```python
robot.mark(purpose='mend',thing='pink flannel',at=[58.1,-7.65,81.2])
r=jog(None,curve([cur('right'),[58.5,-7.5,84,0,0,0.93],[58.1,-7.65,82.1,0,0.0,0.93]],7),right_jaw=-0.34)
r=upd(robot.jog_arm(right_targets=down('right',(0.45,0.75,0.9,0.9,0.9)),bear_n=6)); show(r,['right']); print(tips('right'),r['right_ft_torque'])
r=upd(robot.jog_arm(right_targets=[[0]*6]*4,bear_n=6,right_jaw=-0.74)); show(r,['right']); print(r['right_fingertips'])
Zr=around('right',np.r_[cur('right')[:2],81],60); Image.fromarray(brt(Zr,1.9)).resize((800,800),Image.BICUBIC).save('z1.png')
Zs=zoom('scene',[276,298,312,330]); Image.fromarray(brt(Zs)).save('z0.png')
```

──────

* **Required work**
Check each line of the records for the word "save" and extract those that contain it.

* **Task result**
Zr=around('right',np.r_[cur('right')[:2],81],60); Image.fromarray(brt(Zr,1.9)).resize((800,800),Image.BICUBIC).save('z1.png')
Zs=zoom('scene',[276,298,312,330]); Image.fromarray(brt(Zs)).save('z0.png')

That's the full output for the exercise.